The petitioner testified on his own behalf at trial. According to the petitioner, he was under the influence of drugs and alcohol when he entered the store. Id. Because no one was present to wait on him, he lay on the counter. Id. Eventually, Mr. Alshinawa pushed his head, which escalated into “scuffling.” Id. As the petitioner exited the store, he was

1 Ms. Moore did not testify at trial.

-2- followed by Mr. Alshinawa, who began to break the car windows with a metal pipe. Id. The petitioner’s testimony was that Mr. Alshinawa then shouted, “Is this what you want?” and threw the videotape into the car. Id. The petitioner then recounted the car chase, noting that a police car swerved in front of him and he had to take evasive action. Id. at *4-5.

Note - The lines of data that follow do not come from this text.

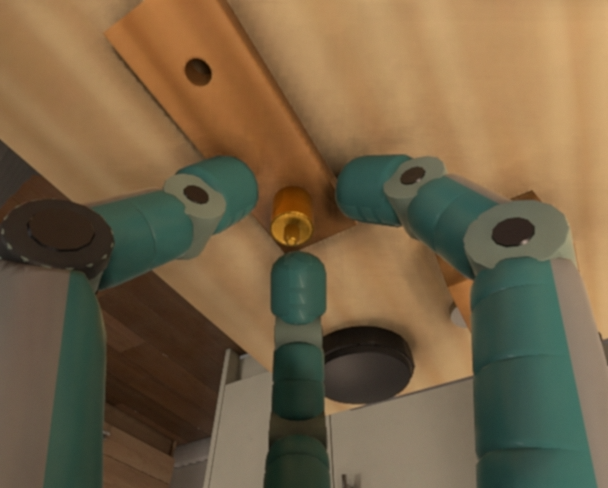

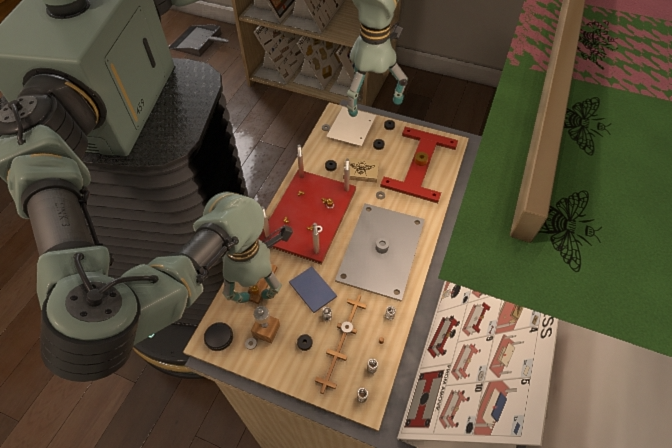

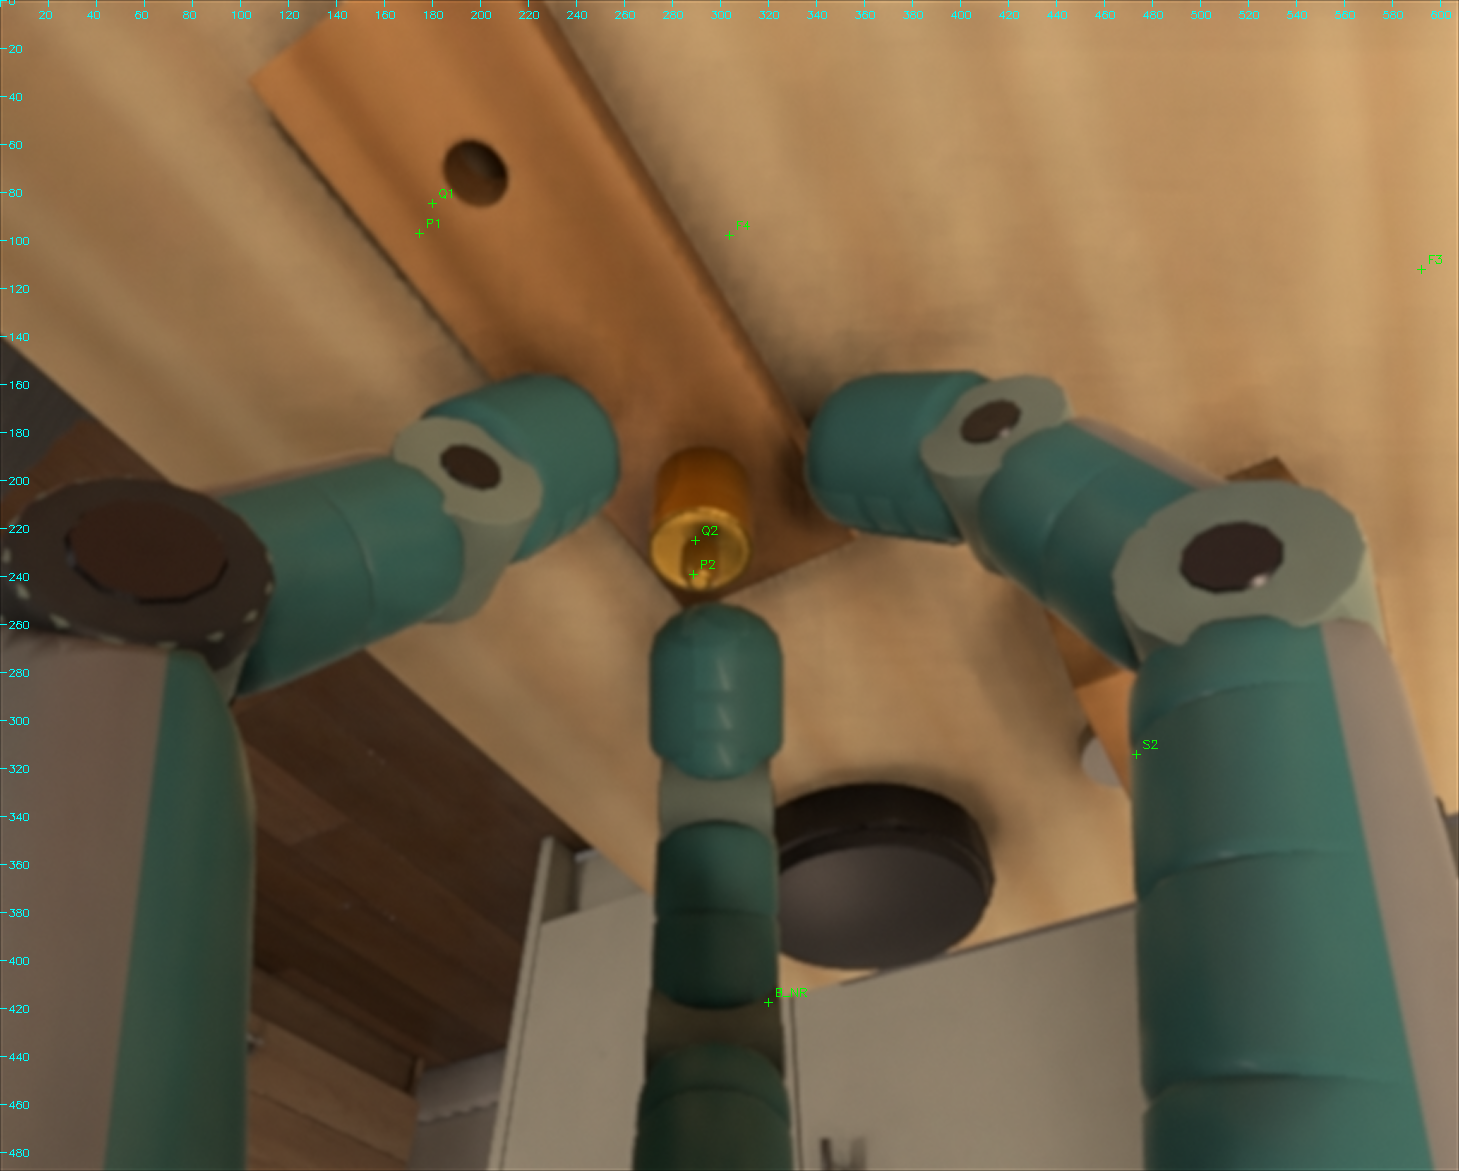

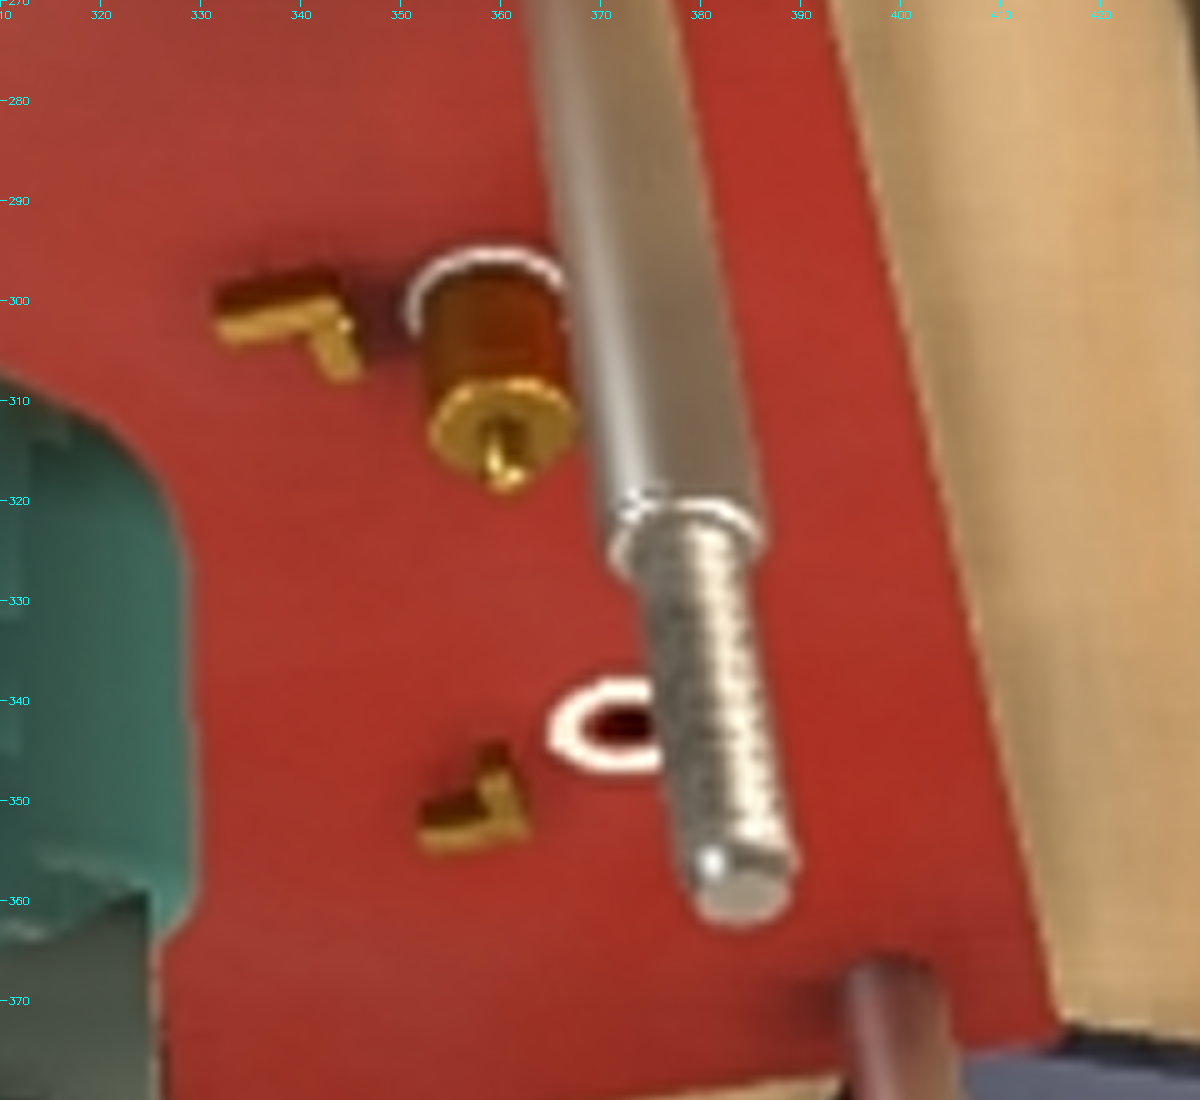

The jury found the petitioner guilty of two counts of aggravated robbery, one count of aggravated assault, and one count of evading arrest. However, the trial court, citing Franklin, 130 S.W.3d at 796, reduced the conviction for the aggravated robbery of Ms. Moore to aggravated assault, concluding that since only store property had been taken, the evidence did not support more than one conviction for aggravated robbery. Id. at *5. The trial court sentenced the petitioner to twenty-eight years as a Range III, persistent offender for the aggravated robbery conviction. The court sentenced the petitioner as a Range II, multiple offender to eight years for one aggravated assault, ten years for the other, and to eight years for the evading arrest conviction. The trial court ordered that the sentences be served consecutively for an aggregate term of fifty-four years. Id. at *1. After trial, the petitioner grew dissatisfied with his retained attorney. He was appointed new counsel, and appellate counsel filed and pursued his direct appeal. This Court affirmed his convictions and sentences.

The petitioner filed a timely pro se petition for post-conviction relief. Counsel filed an amended petition on behalf of the petitioner, and the post-conviction court held an evidentiary hearing.

The petitioner testified that trial counsel represented him for thirteen months, during which time, with the exception of trial counsel’s hiring and of the trial, he never saw his attorney. The petitioner introduced a record of his jail visits which covered the duration of his pre-trial incarceration and in which trial counsel’s name never appears. The petitioner testified he had eight or nine appearances in court prior to his trial date, but trial counsel never spoke to him about the case in the holding areas. Trial counsel did not provide him with discovery, as they had “no communication.” Trial counsel also failed to provide him with street clothing for the jury trial. The petitioner testified that he was not aware that he would be on trial until the morning the trial began, that he did not have a chance to contact his family or get clothing for trial, and that a court officer was looking for clothing for him on the morning of trial. Counsel did not have an opening statement, did not have any prepared questions written down in anticipation of examining witnesses, and did not take petitioner’s suggestions for questions to ask witnesses. The petitioner stated that his trial counsel did not investigate or interview any of the State’s witnesses. He testified that, had trial counsel interviewed Ms.